7th Chief of the Air Staff
- In office 16 July 1969 – 15 January 1973
- President: V. V. Giri
- Prime Minister: Indira Gandhi
- Preceded by: Arjan Singh
- Succeeded by: Om Prakash Mehra

3rd Vice Chief of the Air Staff
- In office 1 October 1964 – 1 September 1966
- Preceded by: Arjan Singh
- Succeeded by: Ramaswamy Rajaram

2nd Air Officer Commanding-in-Chief Western Air Command
- In office 24 November 1963 – 30 September 1964
- Preceded by: Erlic Pinto
- Succeeded by: Ramaswamy Rajaram

3rd Air Officer Commanding-in-Chief Training Command
- In office 11 January 1956 – 19 November 1957
- Preceded by: S N Goyal
- Succeeded by: Kanwar Jaswant Singh

Personal details
- Born: 6 December 1916 Ludhiana, Punjab Province, British India
- Died: 13 August 1982 (aged 65) London, England
- Awards: Padma Vibhushan Padma Bhushan Distinguished Flying Cross

Military service
- Allegiance: British India (1939–1947) India (1947–1973)
- Branch/service: Royal Indian Air Force Indian Air Force
- Years of service: 1939-1973
- Rank: Air Chief Marshal
- Commands: Western Air Command Training Command No. 7 Squadron
- Battles/wars: World War II Indo-Pakistani War (1965) Indo-Pakistani War (1971)

= Pratap Chandra Lal =

Indian Air Force Chief of Air Staff

Air Chief Marshal Pratap Chandra Lal, DFC (6 December 1916 – 13 August 1982) was the Chief of Air Staff (CAS) of the Indian Air Force (IAF) during the Indo-Pakistani War of 1971. He served in the IAF from 1939 until his retirement in 1973. He was the CAS at the time of Operation Chengiz Khan, the preemptive strikes that were carried out by the Pakistan Air Force (PAF) that marked the formal initiation of hostilities of the war.

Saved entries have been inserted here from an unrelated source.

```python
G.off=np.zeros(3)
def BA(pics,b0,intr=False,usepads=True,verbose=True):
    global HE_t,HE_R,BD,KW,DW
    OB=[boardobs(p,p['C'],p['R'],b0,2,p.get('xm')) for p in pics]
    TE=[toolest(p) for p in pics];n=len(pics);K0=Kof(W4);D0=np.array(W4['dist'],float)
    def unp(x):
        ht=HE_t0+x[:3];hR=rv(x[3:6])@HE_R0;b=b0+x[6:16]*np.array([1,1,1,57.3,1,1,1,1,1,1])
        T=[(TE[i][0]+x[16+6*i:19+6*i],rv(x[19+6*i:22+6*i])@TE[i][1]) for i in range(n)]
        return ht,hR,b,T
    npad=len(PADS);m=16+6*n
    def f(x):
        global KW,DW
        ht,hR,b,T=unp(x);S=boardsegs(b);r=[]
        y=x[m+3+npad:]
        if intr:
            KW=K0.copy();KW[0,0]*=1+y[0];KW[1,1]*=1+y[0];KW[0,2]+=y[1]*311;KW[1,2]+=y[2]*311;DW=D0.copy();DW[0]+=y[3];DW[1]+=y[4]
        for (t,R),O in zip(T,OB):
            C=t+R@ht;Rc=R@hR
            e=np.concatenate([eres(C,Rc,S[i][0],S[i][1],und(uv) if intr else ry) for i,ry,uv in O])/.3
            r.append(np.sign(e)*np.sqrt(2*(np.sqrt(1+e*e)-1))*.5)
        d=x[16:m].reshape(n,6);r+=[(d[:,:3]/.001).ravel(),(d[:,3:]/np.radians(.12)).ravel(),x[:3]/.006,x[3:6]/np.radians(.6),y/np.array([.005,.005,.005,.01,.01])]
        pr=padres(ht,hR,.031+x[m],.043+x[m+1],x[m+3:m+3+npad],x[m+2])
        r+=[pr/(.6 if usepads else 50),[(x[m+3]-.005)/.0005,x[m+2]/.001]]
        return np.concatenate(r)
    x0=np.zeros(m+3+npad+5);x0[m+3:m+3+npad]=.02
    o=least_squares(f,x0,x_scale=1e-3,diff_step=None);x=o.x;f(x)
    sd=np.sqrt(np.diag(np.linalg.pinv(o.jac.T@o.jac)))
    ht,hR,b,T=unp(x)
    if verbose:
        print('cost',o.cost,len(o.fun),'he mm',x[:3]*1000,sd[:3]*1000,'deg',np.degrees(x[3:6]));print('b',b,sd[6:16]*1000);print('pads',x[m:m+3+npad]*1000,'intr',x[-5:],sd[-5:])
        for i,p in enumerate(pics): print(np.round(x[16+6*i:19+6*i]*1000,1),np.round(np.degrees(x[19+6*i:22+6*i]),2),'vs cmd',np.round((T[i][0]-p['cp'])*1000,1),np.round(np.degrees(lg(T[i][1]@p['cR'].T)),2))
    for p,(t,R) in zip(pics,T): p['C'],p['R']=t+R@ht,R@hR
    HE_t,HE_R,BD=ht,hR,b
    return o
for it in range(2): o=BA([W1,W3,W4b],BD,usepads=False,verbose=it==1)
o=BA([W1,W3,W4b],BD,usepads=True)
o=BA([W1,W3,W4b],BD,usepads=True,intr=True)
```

Slated to study law in England, Lal instead joined the Air Force Volunteer Reserve at the outbreak of World War II. After serving as a navigation instructor, he trained as a pilot and joined No. 7 Squadron IAF. He later commanded this squadron during the Burma Campaign and mentioned in dispatches as well as being awarded the Distinguished Flying Cross. In 1945, he was absorbed into the permanent cadre of the Indian Air Force. After the Partition of India in 1947, he served as the Director of Planning and Training at Air HQ. In 1949, he attended the RAF Staff College, Andover. He led the Air Force team which brought King Tribhuvan to safety in 1950. Lal served as the Military Secretary to the Cabinet from 1953 to 1956 in the rank of air commodore. He became the first Indian to break the sound barrier, in 1954.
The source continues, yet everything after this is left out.